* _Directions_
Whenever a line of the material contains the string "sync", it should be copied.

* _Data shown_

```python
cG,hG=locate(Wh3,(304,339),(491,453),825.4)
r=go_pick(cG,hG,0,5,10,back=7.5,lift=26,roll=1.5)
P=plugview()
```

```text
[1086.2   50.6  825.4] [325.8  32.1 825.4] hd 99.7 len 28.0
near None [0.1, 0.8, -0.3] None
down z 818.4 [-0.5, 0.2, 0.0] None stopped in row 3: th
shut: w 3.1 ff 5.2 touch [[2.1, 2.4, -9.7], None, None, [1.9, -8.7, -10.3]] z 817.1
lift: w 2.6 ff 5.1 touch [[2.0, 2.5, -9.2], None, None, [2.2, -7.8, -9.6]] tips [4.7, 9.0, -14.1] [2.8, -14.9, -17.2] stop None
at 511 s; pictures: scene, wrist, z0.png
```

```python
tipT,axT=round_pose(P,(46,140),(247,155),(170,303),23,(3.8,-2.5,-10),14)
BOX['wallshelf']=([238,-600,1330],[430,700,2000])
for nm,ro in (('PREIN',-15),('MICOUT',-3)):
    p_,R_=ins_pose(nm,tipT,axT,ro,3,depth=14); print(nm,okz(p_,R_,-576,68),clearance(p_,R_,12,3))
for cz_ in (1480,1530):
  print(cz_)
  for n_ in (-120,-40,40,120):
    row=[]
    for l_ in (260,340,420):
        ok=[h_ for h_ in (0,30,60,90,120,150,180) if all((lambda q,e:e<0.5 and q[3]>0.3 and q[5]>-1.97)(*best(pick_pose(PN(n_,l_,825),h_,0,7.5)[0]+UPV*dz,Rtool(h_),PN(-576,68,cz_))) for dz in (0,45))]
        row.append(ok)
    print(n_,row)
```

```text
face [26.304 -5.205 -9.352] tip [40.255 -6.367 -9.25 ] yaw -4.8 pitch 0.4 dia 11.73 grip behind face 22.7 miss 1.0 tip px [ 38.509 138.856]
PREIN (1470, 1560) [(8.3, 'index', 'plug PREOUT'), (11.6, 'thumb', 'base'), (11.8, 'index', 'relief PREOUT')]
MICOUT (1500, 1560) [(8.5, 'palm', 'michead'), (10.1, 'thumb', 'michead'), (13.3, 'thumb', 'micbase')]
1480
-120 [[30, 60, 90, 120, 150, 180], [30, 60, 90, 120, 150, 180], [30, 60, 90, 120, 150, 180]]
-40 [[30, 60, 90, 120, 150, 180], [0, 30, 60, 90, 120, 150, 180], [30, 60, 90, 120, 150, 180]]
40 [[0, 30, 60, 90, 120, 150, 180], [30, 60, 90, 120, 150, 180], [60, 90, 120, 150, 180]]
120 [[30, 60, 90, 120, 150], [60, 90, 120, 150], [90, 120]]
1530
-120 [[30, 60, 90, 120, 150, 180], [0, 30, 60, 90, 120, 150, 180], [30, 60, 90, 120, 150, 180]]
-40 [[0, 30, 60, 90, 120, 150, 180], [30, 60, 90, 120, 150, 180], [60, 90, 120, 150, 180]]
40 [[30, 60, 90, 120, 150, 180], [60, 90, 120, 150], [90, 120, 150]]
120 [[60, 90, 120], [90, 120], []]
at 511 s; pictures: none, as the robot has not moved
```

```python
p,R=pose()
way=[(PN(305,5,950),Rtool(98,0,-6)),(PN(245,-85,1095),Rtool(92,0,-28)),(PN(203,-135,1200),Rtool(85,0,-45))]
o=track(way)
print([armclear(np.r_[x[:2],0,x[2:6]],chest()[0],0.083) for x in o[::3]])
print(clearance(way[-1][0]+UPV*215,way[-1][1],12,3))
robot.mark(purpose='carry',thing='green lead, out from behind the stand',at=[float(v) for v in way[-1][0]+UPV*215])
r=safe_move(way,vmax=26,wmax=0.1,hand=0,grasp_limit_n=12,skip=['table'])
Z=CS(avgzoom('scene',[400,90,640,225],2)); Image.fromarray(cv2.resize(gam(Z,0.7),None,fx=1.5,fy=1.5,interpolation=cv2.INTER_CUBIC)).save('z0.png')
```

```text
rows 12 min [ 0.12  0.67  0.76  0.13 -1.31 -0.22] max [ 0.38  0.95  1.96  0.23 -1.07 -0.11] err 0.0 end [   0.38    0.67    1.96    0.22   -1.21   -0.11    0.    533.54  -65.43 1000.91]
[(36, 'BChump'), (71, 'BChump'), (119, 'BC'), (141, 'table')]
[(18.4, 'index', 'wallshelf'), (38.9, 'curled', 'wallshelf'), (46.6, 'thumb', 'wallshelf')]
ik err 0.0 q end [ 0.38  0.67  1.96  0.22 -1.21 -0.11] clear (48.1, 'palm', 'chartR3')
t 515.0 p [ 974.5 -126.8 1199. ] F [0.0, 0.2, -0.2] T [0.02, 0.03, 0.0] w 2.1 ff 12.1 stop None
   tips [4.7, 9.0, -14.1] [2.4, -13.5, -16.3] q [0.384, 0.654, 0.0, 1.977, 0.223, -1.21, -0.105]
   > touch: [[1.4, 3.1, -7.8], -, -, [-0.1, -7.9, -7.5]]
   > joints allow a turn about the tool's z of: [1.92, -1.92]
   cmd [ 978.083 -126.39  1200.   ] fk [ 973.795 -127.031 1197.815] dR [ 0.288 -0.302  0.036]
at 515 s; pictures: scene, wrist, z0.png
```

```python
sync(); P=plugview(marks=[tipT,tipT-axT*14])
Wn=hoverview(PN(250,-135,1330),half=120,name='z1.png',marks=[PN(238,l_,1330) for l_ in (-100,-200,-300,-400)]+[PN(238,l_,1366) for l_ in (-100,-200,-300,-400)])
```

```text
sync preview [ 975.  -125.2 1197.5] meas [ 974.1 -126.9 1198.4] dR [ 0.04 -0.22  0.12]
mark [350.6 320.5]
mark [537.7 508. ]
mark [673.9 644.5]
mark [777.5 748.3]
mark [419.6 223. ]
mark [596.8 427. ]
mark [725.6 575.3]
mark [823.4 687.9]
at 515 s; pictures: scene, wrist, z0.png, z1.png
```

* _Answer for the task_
sync(); P=plugview(marks=[tipT,tipT-axT*14])
sync preview [ 975.  -125.2 1197.5] meas [ 974.1 -126.9 1198.4] dR [ 0.04 -0.22  0.12]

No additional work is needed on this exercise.